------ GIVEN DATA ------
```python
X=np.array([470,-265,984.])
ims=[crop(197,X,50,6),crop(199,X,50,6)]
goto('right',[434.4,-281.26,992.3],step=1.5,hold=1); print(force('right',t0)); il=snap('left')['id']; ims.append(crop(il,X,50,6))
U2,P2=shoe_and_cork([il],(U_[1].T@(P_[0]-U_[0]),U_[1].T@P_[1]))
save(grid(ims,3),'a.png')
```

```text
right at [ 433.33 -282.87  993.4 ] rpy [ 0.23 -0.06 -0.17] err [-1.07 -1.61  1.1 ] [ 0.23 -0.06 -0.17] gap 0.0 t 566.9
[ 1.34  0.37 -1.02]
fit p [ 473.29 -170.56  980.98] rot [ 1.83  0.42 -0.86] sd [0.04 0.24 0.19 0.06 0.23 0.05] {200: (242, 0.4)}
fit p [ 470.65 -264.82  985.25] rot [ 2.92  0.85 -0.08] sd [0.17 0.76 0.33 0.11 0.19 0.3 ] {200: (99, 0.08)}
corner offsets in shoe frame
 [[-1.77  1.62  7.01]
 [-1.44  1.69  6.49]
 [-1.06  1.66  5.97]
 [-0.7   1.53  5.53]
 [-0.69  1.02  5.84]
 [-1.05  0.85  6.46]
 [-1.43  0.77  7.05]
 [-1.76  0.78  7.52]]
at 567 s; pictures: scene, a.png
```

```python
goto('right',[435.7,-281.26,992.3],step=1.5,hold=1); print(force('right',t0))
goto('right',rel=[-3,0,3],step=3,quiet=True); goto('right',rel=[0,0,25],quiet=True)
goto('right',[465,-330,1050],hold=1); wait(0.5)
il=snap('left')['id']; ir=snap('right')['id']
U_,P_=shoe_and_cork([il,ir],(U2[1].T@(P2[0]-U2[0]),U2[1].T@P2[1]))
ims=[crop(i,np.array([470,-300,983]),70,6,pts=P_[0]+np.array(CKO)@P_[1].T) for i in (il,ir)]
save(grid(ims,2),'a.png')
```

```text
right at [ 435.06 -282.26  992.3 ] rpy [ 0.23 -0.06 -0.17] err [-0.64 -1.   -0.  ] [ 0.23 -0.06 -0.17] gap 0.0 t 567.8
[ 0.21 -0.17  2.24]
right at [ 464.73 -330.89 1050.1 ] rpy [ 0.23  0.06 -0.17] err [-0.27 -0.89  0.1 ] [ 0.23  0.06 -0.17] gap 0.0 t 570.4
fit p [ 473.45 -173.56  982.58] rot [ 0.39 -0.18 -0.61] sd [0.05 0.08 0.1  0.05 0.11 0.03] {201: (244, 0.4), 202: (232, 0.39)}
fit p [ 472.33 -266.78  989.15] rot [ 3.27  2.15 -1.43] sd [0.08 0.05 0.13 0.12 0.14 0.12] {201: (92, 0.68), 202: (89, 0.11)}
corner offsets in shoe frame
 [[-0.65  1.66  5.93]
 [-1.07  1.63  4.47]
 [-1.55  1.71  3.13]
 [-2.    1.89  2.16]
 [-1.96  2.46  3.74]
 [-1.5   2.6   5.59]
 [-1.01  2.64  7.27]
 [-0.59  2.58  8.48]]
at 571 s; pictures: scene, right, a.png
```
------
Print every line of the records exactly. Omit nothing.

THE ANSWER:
```python
X=np.array([470,-265,984.])
ims=[crop(197,X,50,6),crop(199,X,50,6)]
goto('right',[434.4,-281.26,992.3],step=1.5,hold=1); print(force('right',t0)); il=snap('left')['id']; ims.append(crop(il,X,50,6))
U2,P2=shoe_and_cork([il],(U_[1].T@(P_[0]-U_[0]),U_[1].T@P_[1]))
save(grid(ims,3),'a.png')
```

```text
right at [ 433.33 -282.87  993.4 ] rpy [ 0.23 -0.06 -0.17] err [-1.07 -1.61  1.1 ] [ 0.23 -0.06 -0.17] gap 0.0 t 566.9
[ 1.34  0.37 -1.02]
fit p [ 473.29 -170.56  980.98] rot [ 1.83  0.42 -0.86] sd [0.04 0.24 0.19 0.06 0.23 0.05] {200: (242, 0.4)}
fit p [ 470.65 -264.82  985.25] rot [ 2.92  0.85 -0.08] sd [0.17 0.76 0.33 0.11 0.19 0.3 ] {200: (99, 0.08)}
corner offsets in shoe frame
 [[-1.77  1.62  7.01]
 [-1.44  1.69  6.49]
 [-1.06  1.66  5.97]
 [-0.7   1.53  5.53]
 [-0.69  1.02  5.84]
 [-1.05  0.85  6.46]
 [-1.43  0.77  7.05]
 [-1.76  0.78  7.52]]
at 567 s; pictures: scene, a.png
```

```python
goto('right',[435.7,-281.26,992.3],step=1.5,hold=1); print(force('right',t0))
goto('right',rel=[-3,0,3],step=3,quiet=True); goto('right',rel=[0,0,25],quiet=True)
goto('right',[465,-330,1050],hold=1); wait(0.5)
il=snap('left')['id']; ir=snap('right')['id']
U_,P_=shoe_and_cork([il,ir],(U2[1].T@(P2[0]-U2[0]),U2[1].T@P2[1]))
ims=[crop(i,np.array([470,-300,983]),70,6,pts=P_[0]+np.array(CKO)@P_[1].T) for i in (il,ir)]
save(grid(ims,2),'a.png')
```

```text
right at [ 435.06 -282.26  992.3 ] rpy [ 0.23 -0.06 -0.17] err [-0.64 -1.   -0.  ] [ 0.23 -0.06 -0.17] gap 0.0 t 567.8
[ 0.21 -0.17  2.24]
right at [ 464.73 -330.89 1050.1 ] rpy [ 0.23  0.06 -0.17] err [-0.27 -0.89  0.1 ] [ 0.23  0.06 -0.17] gap 0.0 t 570.4
fit p [ 473.45 -173.56  982.58] rot [ 0.39 -0.18 -0.61] sd [0.05 0.08 0.1  0.05 0.11 0.03] {201: (244, 0.4), 202: (232, 0.39)}
fit p [ 472.33 -266.78  989.15] rot [ 3.27  2.15 -1.43] sd [0.08 0.05 0.13 0.12 0.14 0.12] {201: (92, 0.68), 202: (89, 0.11)}
corner offsets in shoe frame
 [[-0.65  1.66  5.93]
 [-1.07  1.63  4.47]
 [-1.55  1.71  3.13]
 [-2.    1.89  2.16]
 [-1.96  2.46  3.74]
 [-1.5   2.6   5.59]
 [-1.01  2.64  7.27]
 [-0.59  2.58  8.48]]
at 571 s; pictures: scene, right, a.png
```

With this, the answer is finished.